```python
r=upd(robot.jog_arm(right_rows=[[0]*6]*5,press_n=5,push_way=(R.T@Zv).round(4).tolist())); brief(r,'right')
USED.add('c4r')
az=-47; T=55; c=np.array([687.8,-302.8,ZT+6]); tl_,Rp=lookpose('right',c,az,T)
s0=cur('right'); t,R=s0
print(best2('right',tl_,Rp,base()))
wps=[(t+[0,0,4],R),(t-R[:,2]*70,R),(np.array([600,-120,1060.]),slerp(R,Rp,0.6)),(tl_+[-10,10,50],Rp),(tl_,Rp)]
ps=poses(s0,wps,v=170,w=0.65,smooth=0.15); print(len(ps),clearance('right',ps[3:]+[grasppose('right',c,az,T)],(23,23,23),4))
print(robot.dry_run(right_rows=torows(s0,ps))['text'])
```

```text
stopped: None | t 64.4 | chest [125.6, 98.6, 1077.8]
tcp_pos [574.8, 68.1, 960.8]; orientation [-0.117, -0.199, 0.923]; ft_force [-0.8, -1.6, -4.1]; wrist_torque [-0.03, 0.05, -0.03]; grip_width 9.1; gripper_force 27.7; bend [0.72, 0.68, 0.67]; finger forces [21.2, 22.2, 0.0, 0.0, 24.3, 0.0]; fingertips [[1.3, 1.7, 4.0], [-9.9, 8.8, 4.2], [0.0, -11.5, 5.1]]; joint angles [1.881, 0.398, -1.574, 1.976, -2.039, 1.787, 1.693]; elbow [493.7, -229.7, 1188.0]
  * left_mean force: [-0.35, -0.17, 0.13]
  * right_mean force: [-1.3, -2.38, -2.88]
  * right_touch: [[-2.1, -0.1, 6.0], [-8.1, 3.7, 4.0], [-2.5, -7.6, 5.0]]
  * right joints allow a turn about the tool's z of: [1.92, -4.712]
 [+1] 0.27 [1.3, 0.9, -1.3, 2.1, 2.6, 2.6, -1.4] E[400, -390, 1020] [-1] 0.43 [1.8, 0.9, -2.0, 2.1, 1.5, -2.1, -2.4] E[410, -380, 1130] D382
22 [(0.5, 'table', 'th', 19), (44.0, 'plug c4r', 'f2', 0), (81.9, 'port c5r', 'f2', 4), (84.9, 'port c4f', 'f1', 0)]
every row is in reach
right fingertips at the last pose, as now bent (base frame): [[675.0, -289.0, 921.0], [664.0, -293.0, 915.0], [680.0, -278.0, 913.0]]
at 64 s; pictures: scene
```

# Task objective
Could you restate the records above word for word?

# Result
```python
r=upd(robot.jog_arm(right_rows=[[0]*6]*5,press_n=5,push_way=(R.T@Zv).round(4).tolist())); brief(r,'right')
USED.add('c4r')
az=-47; T=55; c=np.array([687.8,-302.8,ZT+6]); tl_,Rp=lookpose('right',c,az,T)
s0=cur('right'); t,R=s0
print(best2('right',tl_,Rp,base()))
wps=[(t+[0,0,4],R),(t-R[:,2]*70,R),(np.array([600,-120,1060.]),slerp(R,Rp,0.6)),(tl_+[-10,10,50],Rp),(tl_,Rp)]
ps=poses(s0,wps,v=170,w=0.65,smooth=0.15); print(len(ps),clearance('right',ps[3:]+[grasppose('right',c,az,T)],(23,23,23),4))
print(robot.dry_run(right_rows=torows(s0,ps))['text'])
```

```text
stopped: None | t 64.4 | chest [125.6, 98.6, 1077.8]
tcp_pos [574.8, 68.1, 960.8]; orientation [-0.117, -0.199, 0.923]; ft_force [-0.8, -1.6, -4.1]; wrist_torque [-0.03, 0.05, -0.03]; grip_width 9.1; gripper_force 27.7; bend [0.72, 0.68, 0.67]; finger forces [21.2, 22.2, 0.0, 0.0, 24.3, 0.0]; fingertips [[1.3, 1.7, 4.0], [-9.9, 8.8, 4.2], [0.0, -11.5, 5.1]]; joint angles [1.881, 0.398, -1.574, 1.976, -2.039, 1.787, 1.693]; elbow [493.7, -229.7, 1188.0]
  * left_mean force: [-0.35, -0.17, 0.13]
  * right_mean force: [-1.3, -2.38, -2.88]
  * right_touch: [[-2.1, -0.1, 6.0], [-8.1, 3.7, 4.0], [-2.5, -7.6, 5.0]]
  * right joints allow a turn about the tool's z of: [1.92, -4.712]
 [+1] 0.27 [1.3, 0.9, -1.3, 2.1, 2.6, 2.6, -1.4] E[400, -390, 1020] [-1] 0.43 [1.8, 0.9, -2.0, 2.1, 1.5, -2.1, -2.4] E[410, -380, 1130] D382
22 [(0.5, 'table', 'th', 19), (44.0, 'plug c4r', 'f2', 0), (81.9, 'port c5r', 'f2', 4), (84.9, 'port c4f', 'f1', 0)]
every row is in reach
right fingertips at the last pose, as now bent (base frame): [[675.0, -289.0, 921.0], [664.0, -293.0, 915.0], [680.0, -278.0, 913.0]]
at 64 s; pictures: scene
```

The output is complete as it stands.